Microwave dielectric properties, microstructure, and bond energy of Zn3-xCoxB2O6 low temperature fired ceramics

Low temperature co-fired ceramics (LTCCs) technology plays an important role in modern wireless communication. Zn3-xCoxB2O6 (x = 0–0.25) low temperature fired ceramics were synthesized via traditional solid-state reaction method. Influences of Co2+ substitution on crystal phase composition, grain size, grain morphology, microwave dielectric properties, bond energy, and bond valence were investigated in detail. X-ray diffraction analysis indicated that the major phase of the ceramics was monoclinic Zn3(BO3)2. Solid solution was formed with Co2+ substituted for Zn2+ because no individual phase that contained Co was observed.
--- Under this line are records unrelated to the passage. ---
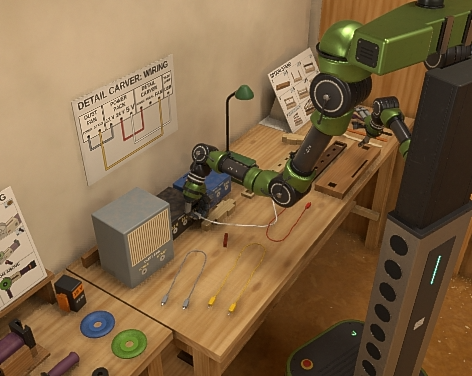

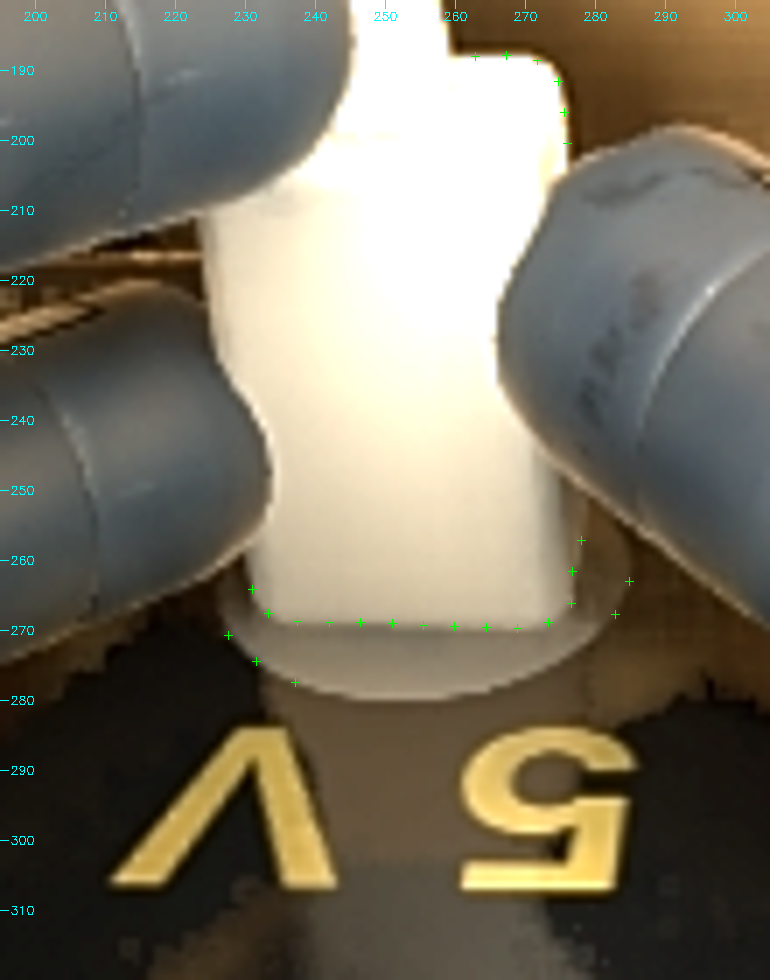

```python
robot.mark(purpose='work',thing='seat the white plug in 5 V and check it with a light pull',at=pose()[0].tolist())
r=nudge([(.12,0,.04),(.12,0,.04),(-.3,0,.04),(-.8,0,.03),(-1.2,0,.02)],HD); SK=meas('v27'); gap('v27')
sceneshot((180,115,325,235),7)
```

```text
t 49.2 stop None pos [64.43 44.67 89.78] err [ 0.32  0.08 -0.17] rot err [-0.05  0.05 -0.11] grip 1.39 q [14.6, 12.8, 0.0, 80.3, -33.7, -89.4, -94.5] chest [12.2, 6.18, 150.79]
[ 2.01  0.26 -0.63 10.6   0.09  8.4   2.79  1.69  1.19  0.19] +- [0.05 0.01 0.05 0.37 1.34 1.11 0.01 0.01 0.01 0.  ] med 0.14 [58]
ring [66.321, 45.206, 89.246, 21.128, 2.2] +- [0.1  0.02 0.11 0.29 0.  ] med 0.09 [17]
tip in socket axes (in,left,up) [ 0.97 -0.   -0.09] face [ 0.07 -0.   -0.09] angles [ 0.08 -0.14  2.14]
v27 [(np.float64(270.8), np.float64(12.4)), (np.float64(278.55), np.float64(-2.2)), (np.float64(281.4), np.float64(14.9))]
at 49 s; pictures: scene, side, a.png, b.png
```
An increase in the amount of Co2+ substitution changed average grain sizes, and regrowth of grains were observed with Co2+ substitution. Appropriate amount of Co2+ substitution improved densification. With changes in Co2+ substitution, bond energy of major phase and average bond valence of B–O were positively correlated to temperature coefficient of resonant frequency. The Zn2.927Co0.075B2O6 ceramic sintered at 875 °C for 4 h exhibited excellent microwave properties with εr = 6.79, Q × f = 140,402 GHz, and τf = −87.42 ppm/°C. This ceramic is regarded as candidate for LTCC applications.